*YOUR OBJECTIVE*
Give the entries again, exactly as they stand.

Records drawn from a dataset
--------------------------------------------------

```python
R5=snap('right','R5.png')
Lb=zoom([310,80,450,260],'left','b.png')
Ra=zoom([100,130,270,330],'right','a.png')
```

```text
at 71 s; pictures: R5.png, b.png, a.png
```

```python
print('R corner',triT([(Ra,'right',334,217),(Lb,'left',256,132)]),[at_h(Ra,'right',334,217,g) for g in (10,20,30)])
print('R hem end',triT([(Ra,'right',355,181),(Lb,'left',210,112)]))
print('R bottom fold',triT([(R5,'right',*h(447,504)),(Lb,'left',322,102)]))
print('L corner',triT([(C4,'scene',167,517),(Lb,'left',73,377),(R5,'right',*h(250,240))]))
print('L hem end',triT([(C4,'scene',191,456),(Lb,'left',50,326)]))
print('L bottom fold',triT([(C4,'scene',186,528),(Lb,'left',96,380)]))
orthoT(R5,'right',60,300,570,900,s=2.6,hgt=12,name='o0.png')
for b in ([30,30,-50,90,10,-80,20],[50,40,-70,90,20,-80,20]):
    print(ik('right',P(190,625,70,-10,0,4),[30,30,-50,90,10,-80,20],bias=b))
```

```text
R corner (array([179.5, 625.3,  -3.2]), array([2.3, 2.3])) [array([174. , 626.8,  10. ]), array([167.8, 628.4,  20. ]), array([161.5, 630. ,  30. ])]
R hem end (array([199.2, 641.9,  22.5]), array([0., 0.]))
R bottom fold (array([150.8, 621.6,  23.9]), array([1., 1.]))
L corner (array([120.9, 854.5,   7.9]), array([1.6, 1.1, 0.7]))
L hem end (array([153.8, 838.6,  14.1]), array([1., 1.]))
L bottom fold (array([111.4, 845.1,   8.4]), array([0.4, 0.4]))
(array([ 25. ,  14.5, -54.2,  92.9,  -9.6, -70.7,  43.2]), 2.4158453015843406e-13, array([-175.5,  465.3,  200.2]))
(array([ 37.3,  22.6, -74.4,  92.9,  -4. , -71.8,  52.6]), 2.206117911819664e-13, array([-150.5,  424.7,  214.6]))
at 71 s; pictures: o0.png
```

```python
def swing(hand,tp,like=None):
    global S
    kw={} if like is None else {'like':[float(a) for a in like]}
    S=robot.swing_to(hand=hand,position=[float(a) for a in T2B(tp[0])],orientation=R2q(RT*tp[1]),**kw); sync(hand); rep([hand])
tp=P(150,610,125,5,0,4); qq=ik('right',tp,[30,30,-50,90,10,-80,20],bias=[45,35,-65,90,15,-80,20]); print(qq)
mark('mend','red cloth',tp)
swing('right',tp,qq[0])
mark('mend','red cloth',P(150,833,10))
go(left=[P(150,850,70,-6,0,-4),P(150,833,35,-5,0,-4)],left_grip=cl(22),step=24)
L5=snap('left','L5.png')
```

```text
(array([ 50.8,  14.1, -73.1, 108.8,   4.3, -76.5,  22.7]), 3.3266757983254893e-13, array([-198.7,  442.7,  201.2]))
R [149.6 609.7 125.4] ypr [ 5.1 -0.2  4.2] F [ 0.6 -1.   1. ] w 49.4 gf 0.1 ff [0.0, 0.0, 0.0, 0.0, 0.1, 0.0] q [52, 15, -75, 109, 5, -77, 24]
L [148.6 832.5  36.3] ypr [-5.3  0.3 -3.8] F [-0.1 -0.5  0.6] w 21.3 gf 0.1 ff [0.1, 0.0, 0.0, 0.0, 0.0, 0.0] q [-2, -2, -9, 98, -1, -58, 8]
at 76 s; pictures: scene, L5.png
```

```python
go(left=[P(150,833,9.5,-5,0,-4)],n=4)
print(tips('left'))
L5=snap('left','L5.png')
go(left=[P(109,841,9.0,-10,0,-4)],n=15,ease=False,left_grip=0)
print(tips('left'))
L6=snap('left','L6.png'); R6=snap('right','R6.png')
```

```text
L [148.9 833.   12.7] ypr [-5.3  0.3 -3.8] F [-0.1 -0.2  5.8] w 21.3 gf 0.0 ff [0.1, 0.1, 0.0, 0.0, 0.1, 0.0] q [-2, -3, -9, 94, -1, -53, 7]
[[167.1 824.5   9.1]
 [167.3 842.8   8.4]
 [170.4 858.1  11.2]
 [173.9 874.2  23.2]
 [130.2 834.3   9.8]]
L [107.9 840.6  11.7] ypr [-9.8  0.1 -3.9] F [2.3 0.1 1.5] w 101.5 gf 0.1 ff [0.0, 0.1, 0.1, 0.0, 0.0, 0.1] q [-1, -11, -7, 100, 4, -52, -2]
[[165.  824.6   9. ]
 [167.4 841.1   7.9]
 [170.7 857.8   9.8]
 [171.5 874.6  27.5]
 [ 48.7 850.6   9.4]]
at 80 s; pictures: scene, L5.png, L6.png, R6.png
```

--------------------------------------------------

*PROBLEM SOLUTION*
```python
R5=snap('right','R5.png')
Lb=zoom([310,80,450,260],'left','b.png')
Ra=zoom([100,130,270,330],'right','a.png')
```

```text
at 71 s; pictures: R5.png, b.png, a.png
```

```python
print('R corner',triT([(Ra,'right',334,217),(Lb,'left',256,132)]),[at_h(Ra,'right',334,217,g) for g in (10,20,30)])
print('R hem end',triT([(Ra,'right',355,181),(Lb,'left',210,112)]))
print('R bottom fold',triT([(R5,'right',*h(447,504)),(Lb,'left',322,102)]))
print('L corner',triT([(C4,'scene',167,517),(Lb,'left',73,377),(R5,'right',*h(250,240))]))
print('L hem end',triT([(C4,'scene',191,456),(Lb,'left',50,326)]))
print('L bottom fold',triT([(C4,'scene',186,528),(Lb,'left',96,380)]))
orthoT(R5,'right',60,300,570,900,s=2.6,hgt=12,name='o0.png')
for b in ([30,30,-50,90,10,-80,20],[50,40,-70,90,20,-80,20]):
    print(ik('right',P(190,625,70,-10,0,4),[30,30,-50,90,10,-80,20],bias=b))
```

```text
R corner (array([179.5, 625.3,  -3.2]), array([2.3, 2.3])) [array([174. , 626.8,  10. ]), array([167.8, 628.4,  20. ]), array([161.5, 630. ,  30. ])]
R hem end (array([199.2, 641.9,  22.5]), array([0., 0.]))
R bottom fold (array([150.8, 621.6,  23.9]), array([1., 1.]))
L corner (array([120.9, 854.5,   7.9]), array([1.6, 1.1, 0.7]))
L hem end (array([153.8, 838.6,  14.1]), array([1., 1.]))
L bottom fold (array([111.4, 845.1,   8.4]), array([0.4, 0.4]))
(array([ 25. ,  14.5, -54.2,  92.9,  -9.6, -70.7,  43.2]), 2.4158453015843406e-13, array([-175.5,  465.3,  200.2]))
(array([ 37.3,  22.6, -74.4,  92.9,  -4. , -71.8,  52.6]), 2.206117911819664e-13, array([-150.5,  424.7,  214.6]))
at 71 s; pictures: o0.png
```

```python
def swing(hand,tp,like=None):
    global S
    kw={} if like is None else {'like':[float(a) for a in like]}
    S=robot.swing_to(hand=hand,position=[float(a) for a in T2B(tp[0])],orientation=R2q(RT*tp[1]),**kw); sync(hand); rep([hand])
tp=P(150,610,125,5,0,4); qq=ik('right',tp,[30,30,-50,90,10,-80,20],bias=[45,35,-65,90,15,-80,20]); print(qq)
mark('mend','red cloth',tp)
swing('right',tp,qq[0])
mark('mend','red cloth',P(150,833,10))
go(left=[P(150,850,70,-6,0,-4),P(150,833,35,-5,0,-4)],left_grip=cl(22),step=24)
L5=snap('left','L5.png')
```

```text
(array([ 50.8,  14.1, -73.1, 108.8,   4.3, -76.5,  22.7]), 3.3266757983254893e-13, array([-198.7,  442.7,  201.2]))
R [149.6 609.7 125.4] ypr [ 5.1 -0.2  4.2] F [ 0.6 -1.   1. ] w 49.4 gf 0.1 ff [0.0, 0.0, 0.0, 0.0, 0.1, 0.0] q [52, 15, -75, 109, 5, -77, 24]
L [148.6 832.5  36.3] ypr [-5.3  0.3 -3.8] F [-0.1 -0.5  0.6] w 21.3 gf 0.1 ff [0.1, 0.0, 0.0, 0.0, 0.0, 0.0] q [-2, -2, -9, 98, -1, -58, 8]
at 76 s; pictures: scene, L5.png
```

```python
go(left=[P(150,833,9.5,-5,0,-4)],n=4)
print(tips('left'))
L5=snap('left','L5.png')
go(left=[P(109,841,9.0,-10,0,-4)],n=15,ease=False,left_grip=0)
print(tips('left'))
L6=snap('left','L6.png'); R6=snap('right','R6.png')
```

```text
L [148.9 833.   12.7] ypr [-5.3  0.3 -3.8] F [-0.1 -0.2  5.8] w 21.3 gf 0.0 ff [0.1, 0.1, 0.0, 0.0, 0.1, 0.0] q [-2, -3, -9, 94, -1, -53, 7]
[[167.1 824.5   9.1]
 [167.3 842.8   8.4]
 [170.4 858.1  11.2]
 [173.9 874.2  23.2]
 [130.2 834.3   9.8]]
L [107.9 840.6  11.7] ypr [-9.8  0.1 -3.9] F [2.3 0.1 1.5] w 101.5 gf 0.1 ff [0.0, 0.1, 0.1, 0.0, 0.0, 0.1] q [-1, -11, -7, 100, 4, -52, -2]
[[165.  824.6   9. ]
 [167.4 841.1   7.9]
 [170.7 857.8   9.8]
 [171.5 874.6  27.5]
 [ 48.7 850.6   9.4]]
at 80 s; pictures: scene, L5.png, L6.png, R6.png
```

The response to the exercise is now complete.